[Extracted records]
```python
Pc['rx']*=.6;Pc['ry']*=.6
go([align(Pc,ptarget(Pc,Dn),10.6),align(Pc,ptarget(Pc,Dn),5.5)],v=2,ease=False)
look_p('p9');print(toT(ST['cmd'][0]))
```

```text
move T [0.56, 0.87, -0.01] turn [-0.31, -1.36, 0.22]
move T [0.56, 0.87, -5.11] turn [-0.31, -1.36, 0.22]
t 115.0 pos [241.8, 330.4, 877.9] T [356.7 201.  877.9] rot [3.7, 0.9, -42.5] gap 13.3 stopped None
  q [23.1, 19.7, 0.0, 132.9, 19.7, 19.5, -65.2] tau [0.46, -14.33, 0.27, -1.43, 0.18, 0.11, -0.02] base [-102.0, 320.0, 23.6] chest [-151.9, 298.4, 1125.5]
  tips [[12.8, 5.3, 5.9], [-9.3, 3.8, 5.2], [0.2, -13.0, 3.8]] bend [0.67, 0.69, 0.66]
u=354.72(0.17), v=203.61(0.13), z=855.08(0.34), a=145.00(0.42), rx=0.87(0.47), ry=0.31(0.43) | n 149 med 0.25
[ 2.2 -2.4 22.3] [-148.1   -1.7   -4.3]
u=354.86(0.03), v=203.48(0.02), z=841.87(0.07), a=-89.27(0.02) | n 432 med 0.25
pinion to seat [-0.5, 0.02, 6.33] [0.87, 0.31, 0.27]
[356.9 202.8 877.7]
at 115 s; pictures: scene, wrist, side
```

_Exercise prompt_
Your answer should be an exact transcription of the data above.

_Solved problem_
```python
Pc['rx']*=.6;Pc['ry']*=.6
go([align(Pc,ptarget(Pc,Dn),10.6),align(Pc,ptarget(Pc,Dn),5.5)],v=2,ease=False)
look_p('p9');print(toT(ST['cmd'][0]))
```

```text
move T [0.56, 0.87, -0.01] turn [-0.31, -1.36, 0.22]
move T [0.56, 0.87, -5.11] turn [-0.31, -1.36, 0.22]
t 115.0 pos [241.8, 330.4, 877.9] T [356.7 201.  877.9] rot [3.7, 0.9, -42.5] gap 13.3 stopped None
  q [23.1, 19.7, 0.0, 132.9, 19.7, 19.5, -65.2] tau [0.46, -14.33, 0.27, -1.43, 0.18, 0.11, -0.02] base [-102.0, 320.0, 23.6] chest [-151.9, 298.4, 1125.5]
  tips [[12.8, 5.3, 5.9], [-9.3, 3.8, 5.2], [0.2, -13.0, 3.8]] bend [0.67, 0.69, 0.66]
u=354.72(0.17), v=203.61(0.13), z=855.08(0.34), a=145.00(0.42), rx=0.87(0.47), ry=0.31(0.43) | n 149 med 0.25
[ 2.2 -2.4 22.3] [-148.1   -1.7   -4.3]
u=354.86(0.03), v=203.48(0.02), z=841.87(0.07), a=-89.27(0.02) | n 432 med 0.25
pinion to seat [-0.5, 0.02, 6.33] [0.87, 0.31, 0.27]
[356.9 202.8 877.7]
at 115 s; pictures: scene, wrist, side
```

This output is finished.